Figura 1: Áreas cerebrais responsáveis pela linguagem (em amarelo e vermelho escuro). B – área de Broca/ W – área de Wernicke / EC – Centro da escrita de Exner. – Exame neurológico, 7ed.

 

 

A função da linguagem é avaliada tipicamente em seis componentes: fluência, compreensão, nomeação, repetição, escrita e leitura. O médico neurologista geralmente utiliza-se de testes específicos para avaliação de cada componente. Dessa forma, é possível classificar a afasia. O modelo de Wernicke-Geschwind (classificação de Boston) reconhece 8 tipos de afasia baseadas nesses seis componentes, conforme exemplos abaixo:

-Afasia de Broca (“não fluente”): é provocada por lesão na área de Broca (vide figura 1 – B). Pessoas com esse tipo de afasia podem compreender o que é dito ou escrito, mas possuem problemas para escrever e falar. O paciente tem ciência do seu déficit e isso gera grande angústia.

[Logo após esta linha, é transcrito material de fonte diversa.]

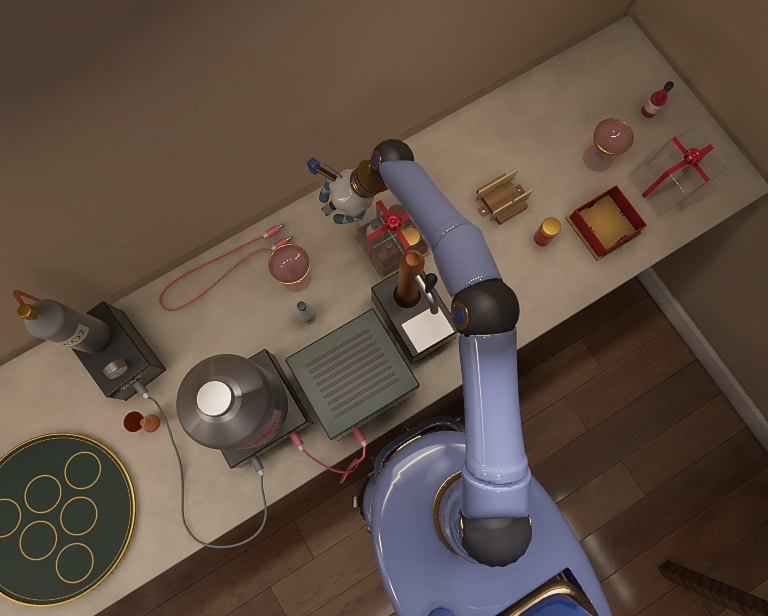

-Afasia de Wernicke (“fluente”): é provocada geralmente por lesão na área de Wernicke (vide figura 1 – W). Pessoas com esse tipo de afasia não conseguem entender o que é dito ou escrito, nem autoavaliar o que estão falando. Produzem um discurso que não faz sentido e palavras inventadas.

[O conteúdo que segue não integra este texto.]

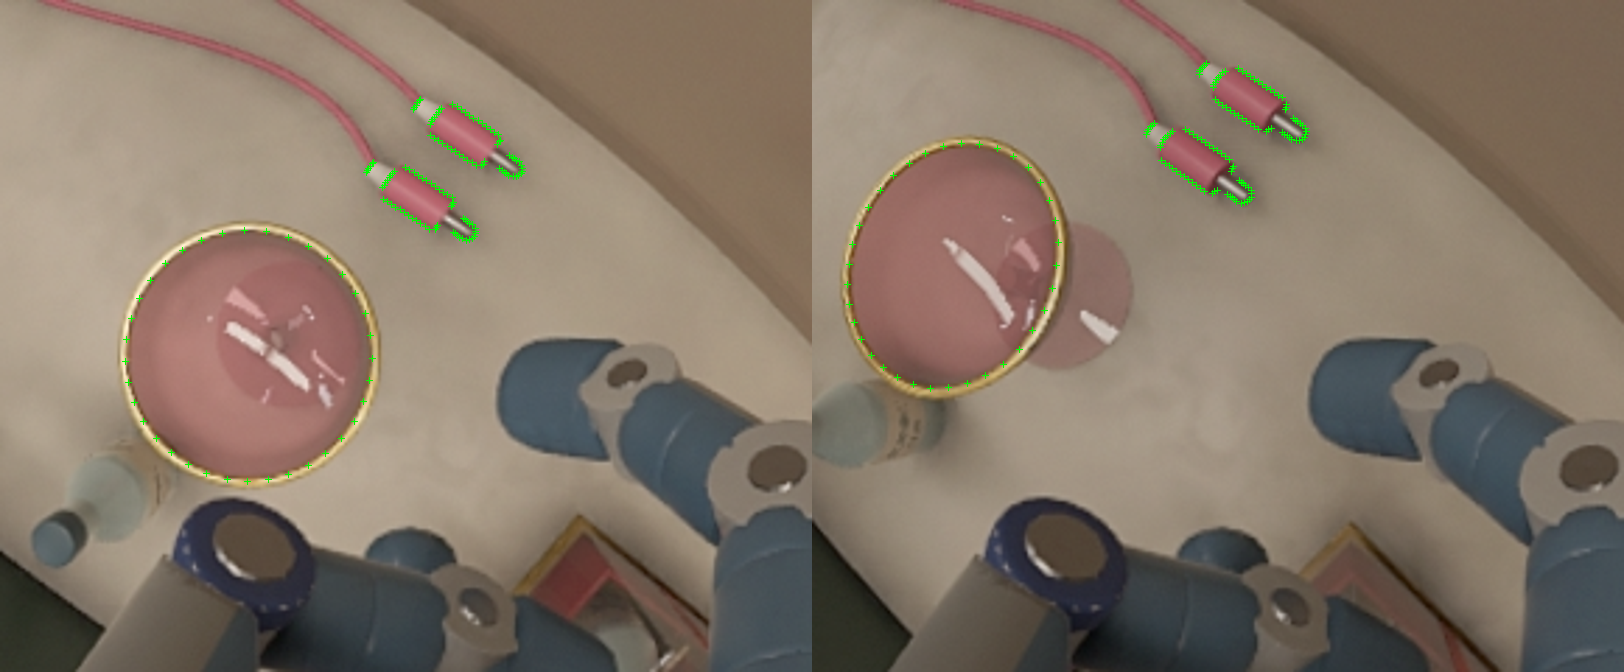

-Afasia global: pessoas com essa afasia não conseguem falar ou entender a linguagem escrita ou falada.
A principal causa de afasia é o acidente vascular cerebral. Esta é uma emergência neurológica, necessitando de diagnóstico e tratamento precoce. Devido à elevada frequência e facilidade na percepção, este déficit está presente nas cartilhas destinadas ao público geral sobre o AVC (Figura 2). O controle de fatores de risco, como hipertensão, diabetes, tabagismo, sedentarismo e obesidade, ajudam a prevenir o AVC e afasia.

 

Figura 2: sinais precoces do AVC (Fonte: Cartilha – AVC)

 

 

Dr. Marcillio Bezerra
Neurologista e Neurofisiologista Clínico
CRMMA 11480
RQE 4368 / 4369

Referências:
1.Clark, G., Mendes, M. Aproach to the patient with aphasia. Uptodate, 2022.
2.Campbell, W. W. DeJong – O exame neurológico. 7° edição. Rio de Janeiro: Guanabara-Koogan, 2014.
3.Brasil. Ministério da Saúde. Secretaria de Atenção à Saúde. Departamento de Atenção Especializada. Manual de rotinas para atenção ao AVC / Ministério da Saúde, Secretaria de Atenção à Saúde, Departamento de Atenção Especializada – Brasília: Editora do Ministério da Saúde, 2013.

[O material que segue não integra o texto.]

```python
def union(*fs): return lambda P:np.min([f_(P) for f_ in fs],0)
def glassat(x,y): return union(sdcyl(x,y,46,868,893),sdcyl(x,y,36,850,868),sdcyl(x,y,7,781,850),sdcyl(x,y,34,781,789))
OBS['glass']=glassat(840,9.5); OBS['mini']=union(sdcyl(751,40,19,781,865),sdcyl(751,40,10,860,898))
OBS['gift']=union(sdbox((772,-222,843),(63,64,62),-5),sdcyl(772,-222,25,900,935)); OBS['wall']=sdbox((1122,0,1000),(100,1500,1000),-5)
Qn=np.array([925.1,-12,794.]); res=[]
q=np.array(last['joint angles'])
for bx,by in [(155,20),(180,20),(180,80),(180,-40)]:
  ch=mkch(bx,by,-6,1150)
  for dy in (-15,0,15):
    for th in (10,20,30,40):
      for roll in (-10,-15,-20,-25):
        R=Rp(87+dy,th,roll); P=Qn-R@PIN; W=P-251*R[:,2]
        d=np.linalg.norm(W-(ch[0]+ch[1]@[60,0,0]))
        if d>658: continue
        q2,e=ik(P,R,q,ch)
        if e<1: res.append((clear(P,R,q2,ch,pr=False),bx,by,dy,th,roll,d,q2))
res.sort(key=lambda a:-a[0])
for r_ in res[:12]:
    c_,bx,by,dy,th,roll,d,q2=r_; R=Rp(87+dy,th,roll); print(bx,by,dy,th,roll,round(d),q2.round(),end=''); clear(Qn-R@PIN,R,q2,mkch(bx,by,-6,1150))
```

Em 16 de janeiro de 2023, a família de Bruce Willis anunciou que ele havia sido diagnosticado com demência frontotemporal. Esta é uma doença neurodegenerativa caracterizada por degeneração dos lobos frontais e temporais do cérebro. Em torno de 25% dos pacientes com a doença são causados por herança genética (autossômica dominante). As principais alterações clínicas iniciais são mudanças no comportamento social e afasia. Possui a tendência de progressão mais rápida que doença de Alzheimer. A sobrevida média é entre 8-10 anos. Quando associado a doença de neurônio motor a sobrevida é de 2 anos. Não há tratamento curativo disponível atualmente. Estudos para tratamento da condição estão em andamento e incluem: anticorpo anti-tau, estabilizadores de microtúbulos, medicações direcionadas para as mutações genéticas causadoras da doença. Esta postagem em breve pode necessitar de atualização.